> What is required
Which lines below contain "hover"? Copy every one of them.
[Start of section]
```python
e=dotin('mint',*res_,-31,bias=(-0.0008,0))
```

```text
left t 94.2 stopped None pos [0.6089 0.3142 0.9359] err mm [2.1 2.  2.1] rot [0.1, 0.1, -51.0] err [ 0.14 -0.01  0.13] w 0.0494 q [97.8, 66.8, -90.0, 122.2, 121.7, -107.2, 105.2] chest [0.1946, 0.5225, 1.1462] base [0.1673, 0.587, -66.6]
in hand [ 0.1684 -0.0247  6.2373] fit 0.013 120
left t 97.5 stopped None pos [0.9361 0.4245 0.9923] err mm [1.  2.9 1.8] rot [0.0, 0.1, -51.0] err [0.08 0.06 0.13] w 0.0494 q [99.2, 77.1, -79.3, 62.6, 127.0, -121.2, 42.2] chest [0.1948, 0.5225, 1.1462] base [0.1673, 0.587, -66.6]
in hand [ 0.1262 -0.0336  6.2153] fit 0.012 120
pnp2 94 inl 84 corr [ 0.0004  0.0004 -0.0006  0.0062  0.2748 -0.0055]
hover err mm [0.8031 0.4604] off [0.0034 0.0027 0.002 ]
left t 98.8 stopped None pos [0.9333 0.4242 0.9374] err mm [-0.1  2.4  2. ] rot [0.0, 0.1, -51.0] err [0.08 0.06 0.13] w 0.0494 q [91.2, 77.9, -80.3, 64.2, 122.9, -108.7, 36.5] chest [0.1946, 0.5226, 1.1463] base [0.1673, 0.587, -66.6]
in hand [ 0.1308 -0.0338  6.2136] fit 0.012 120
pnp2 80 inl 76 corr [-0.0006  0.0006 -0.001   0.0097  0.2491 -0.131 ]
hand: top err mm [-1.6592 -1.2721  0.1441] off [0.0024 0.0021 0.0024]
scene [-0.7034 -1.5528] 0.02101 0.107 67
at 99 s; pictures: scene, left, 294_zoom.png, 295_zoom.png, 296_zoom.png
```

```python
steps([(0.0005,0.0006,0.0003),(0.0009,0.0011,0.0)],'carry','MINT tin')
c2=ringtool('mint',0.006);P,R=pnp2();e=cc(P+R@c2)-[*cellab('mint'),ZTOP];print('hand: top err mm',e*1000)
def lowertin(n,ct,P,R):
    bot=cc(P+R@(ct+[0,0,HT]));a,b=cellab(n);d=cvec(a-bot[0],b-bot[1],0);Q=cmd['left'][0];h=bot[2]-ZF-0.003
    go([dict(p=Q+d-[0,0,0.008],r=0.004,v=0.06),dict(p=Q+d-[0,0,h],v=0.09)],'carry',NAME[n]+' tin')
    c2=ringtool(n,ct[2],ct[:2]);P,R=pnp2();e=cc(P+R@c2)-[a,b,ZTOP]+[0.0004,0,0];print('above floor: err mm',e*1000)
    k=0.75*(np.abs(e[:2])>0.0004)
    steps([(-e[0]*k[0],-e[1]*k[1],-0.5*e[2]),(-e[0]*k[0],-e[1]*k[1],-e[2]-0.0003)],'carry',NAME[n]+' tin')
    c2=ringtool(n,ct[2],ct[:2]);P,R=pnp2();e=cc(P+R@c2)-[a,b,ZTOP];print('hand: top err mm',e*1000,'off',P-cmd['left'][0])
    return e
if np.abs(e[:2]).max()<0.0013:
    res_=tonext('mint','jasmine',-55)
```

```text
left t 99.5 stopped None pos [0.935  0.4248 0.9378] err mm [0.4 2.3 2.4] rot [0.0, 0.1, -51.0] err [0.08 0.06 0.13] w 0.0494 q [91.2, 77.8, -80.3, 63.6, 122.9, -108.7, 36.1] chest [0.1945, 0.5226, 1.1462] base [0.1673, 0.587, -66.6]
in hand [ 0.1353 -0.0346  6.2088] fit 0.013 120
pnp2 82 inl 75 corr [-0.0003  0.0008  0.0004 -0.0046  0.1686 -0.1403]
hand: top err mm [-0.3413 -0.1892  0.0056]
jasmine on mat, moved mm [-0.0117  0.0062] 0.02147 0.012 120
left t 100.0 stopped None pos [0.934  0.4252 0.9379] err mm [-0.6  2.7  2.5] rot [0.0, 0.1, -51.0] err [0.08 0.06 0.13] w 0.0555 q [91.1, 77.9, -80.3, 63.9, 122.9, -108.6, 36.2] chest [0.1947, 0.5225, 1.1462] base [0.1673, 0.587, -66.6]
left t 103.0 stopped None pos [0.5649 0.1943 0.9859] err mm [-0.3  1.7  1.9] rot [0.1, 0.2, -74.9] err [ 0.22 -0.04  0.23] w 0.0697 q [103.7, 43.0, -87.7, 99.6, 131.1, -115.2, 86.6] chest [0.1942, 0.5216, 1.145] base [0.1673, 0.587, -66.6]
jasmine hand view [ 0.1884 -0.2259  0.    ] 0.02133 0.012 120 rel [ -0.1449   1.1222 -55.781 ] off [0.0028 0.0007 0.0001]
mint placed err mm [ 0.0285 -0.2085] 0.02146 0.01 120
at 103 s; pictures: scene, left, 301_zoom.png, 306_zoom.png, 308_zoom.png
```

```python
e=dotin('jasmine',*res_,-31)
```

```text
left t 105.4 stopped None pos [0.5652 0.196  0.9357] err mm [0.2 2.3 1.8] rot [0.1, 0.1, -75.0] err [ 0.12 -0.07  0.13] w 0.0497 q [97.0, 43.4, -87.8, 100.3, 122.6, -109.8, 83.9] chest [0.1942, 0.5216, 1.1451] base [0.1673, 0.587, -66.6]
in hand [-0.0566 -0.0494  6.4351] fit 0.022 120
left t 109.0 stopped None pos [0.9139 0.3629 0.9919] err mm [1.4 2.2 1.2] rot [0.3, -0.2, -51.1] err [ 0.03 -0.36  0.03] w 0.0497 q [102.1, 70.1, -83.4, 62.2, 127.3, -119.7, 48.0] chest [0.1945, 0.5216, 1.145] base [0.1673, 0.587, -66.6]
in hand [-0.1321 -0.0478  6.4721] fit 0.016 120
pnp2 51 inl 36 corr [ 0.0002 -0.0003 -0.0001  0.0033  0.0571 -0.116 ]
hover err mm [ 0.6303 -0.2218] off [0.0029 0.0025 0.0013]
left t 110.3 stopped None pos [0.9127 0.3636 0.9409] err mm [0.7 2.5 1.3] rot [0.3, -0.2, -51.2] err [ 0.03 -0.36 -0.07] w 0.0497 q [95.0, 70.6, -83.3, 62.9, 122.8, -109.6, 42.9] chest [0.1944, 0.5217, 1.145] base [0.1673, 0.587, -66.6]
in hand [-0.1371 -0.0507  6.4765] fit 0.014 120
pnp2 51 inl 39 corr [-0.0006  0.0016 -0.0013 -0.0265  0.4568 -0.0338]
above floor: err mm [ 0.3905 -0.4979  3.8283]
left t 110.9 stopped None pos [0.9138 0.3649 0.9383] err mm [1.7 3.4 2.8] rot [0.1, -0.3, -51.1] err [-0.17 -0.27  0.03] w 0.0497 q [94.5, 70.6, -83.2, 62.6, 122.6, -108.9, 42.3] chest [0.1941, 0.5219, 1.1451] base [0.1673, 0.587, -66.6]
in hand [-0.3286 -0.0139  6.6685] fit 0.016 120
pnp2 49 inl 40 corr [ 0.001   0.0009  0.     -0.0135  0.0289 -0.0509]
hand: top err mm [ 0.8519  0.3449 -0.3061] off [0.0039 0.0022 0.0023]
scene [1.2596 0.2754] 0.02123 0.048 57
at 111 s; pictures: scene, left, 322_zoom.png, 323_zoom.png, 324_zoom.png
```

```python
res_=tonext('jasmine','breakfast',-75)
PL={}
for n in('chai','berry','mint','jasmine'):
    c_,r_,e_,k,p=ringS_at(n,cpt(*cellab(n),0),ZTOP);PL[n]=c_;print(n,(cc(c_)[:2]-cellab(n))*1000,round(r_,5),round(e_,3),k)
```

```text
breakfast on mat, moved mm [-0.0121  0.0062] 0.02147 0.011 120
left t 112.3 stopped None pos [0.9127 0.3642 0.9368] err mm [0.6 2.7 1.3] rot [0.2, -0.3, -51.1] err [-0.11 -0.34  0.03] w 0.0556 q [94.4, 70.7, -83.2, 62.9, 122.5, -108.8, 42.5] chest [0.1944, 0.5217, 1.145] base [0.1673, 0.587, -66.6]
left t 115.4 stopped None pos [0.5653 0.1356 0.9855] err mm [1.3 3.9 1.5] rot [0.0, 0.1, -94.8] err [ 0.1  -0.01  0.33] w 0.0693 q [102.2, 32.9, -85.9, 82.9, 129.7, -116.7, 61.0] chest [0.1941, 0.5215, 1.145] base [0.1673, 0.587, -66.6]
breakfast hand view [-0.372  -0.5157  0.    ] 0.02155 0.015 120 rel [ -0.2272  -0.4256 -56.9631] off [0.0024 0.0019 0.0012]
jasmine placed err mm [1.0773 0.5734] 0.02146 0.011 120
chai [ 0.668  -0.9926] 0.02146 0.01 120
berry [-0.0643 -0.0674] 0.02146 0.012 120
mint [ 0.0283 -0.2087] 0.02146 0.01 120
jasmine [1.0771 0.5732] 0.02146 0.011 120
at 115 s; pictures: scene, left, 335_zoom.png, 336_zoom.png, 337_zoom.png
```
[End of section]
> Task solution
hover err mm [0.8031 0.4604] off [0.0034 0.0027 0.002 ]
hover err mm [ 0.6303 -0.2218] off [0.0029 0.0025 0.0013]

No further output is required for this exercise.